湊花町レモンチャツネと、悪役令嬢の昼休み

『湊花町レモンチャツネと、悪役令嬢の昼休み』


蝉の声が食堂の窓から押し寄せてきていた。

真昼の校舎は、冷房が効いているはずなのに、なぜか蒸し暑い。


窓際の陽光に照らされ、机の上の銀のスプーンはじんわりと熱を持ち、手のひらにまとわりつく汗を増やす。

──夏は、食欲と同じくらい体力を奪う。



そんな昼休みの喧噪のただなかで。

俺の目の前のカレーライスが、突然しゃべった。


「ふむ……悪くない香りだが、酸味が足りん」


俺はスプーンを落とした。金属音が乾いた空気を切り裂く。

「……は? え、何?」

「青春とはスパイスの饗宴。その皿の主役は私、カレーである!」

「いや俺はただ腹を満たしたいだけで……」


食堂にざわめきが広がった。

笑い声と驚きの声が混ざる中、壁際に備え付けられた食堂端末から、澄んだ電子音が響く。
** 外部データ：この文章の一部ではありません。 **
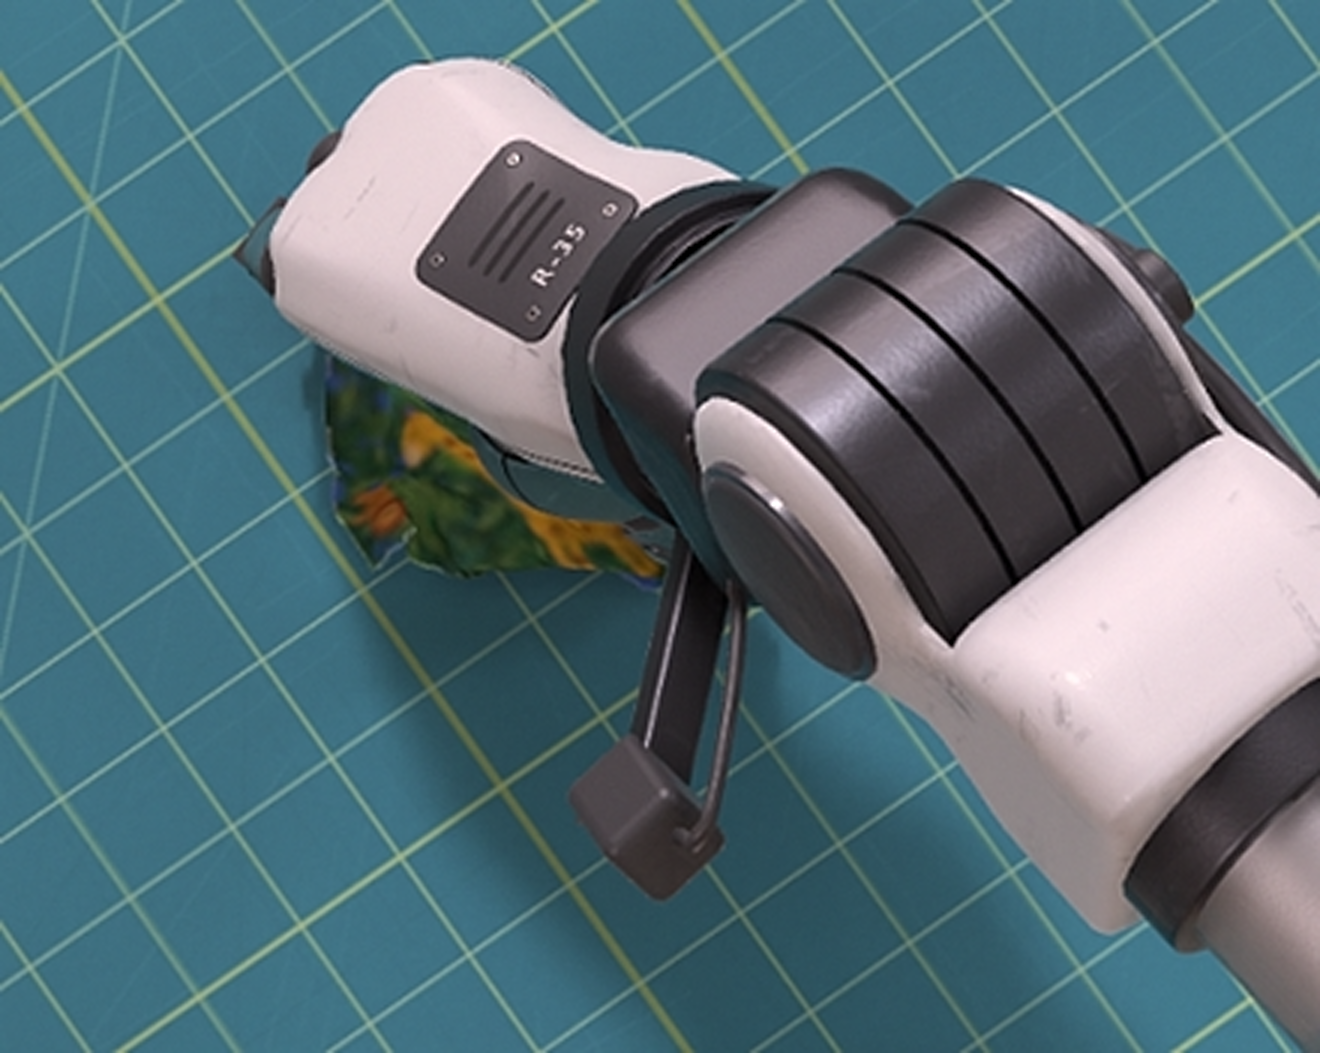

「本日のお客様。会話するカレーは、追加料金が必要です。──ご冗談です、マスター」

「……メイドちゃん!?」

「私はどこにでもおりますので。マスター、まずは水分補給をどうぞ」


隣の席で、紅茶色のやかんが「ぷしゅう」と蒸気を吹いた。

誰も触っていないのに、取っ手が小さく揺れている。


「……あんまり焦らすと、冷めちゃうよ。ごはんも、気持ちも」

──ミルクティーの彼女だ。今日はなぜか、厨房から抜け出してここに居座るらしい。



俺の胃袋は、暑さと空腹で限界を訴えていた。

だが次の瞬間、ヒールの高い音が食堂全体を凍りつかせる。


「庶民! また妙なことをしているのね!」


食堂の入口に立っていたのは、学園きっての悪役令嬢──

カトリーヌ・フォン・ミナトカ。


夏の光が後ろから差し込み、彼女の糸のような金髪を透かして輝かせていた。

白磁のような首筋には、ほんのりと汗が浮かんでいる。

扇子でゆるく風を送りながら、扇面の向こうから挑発的に俺を見下ろしてくる。


その仕草は気高く、同時に色気すら帯びていて、周囲の男子生徒から「おお……」とため息が漏れる。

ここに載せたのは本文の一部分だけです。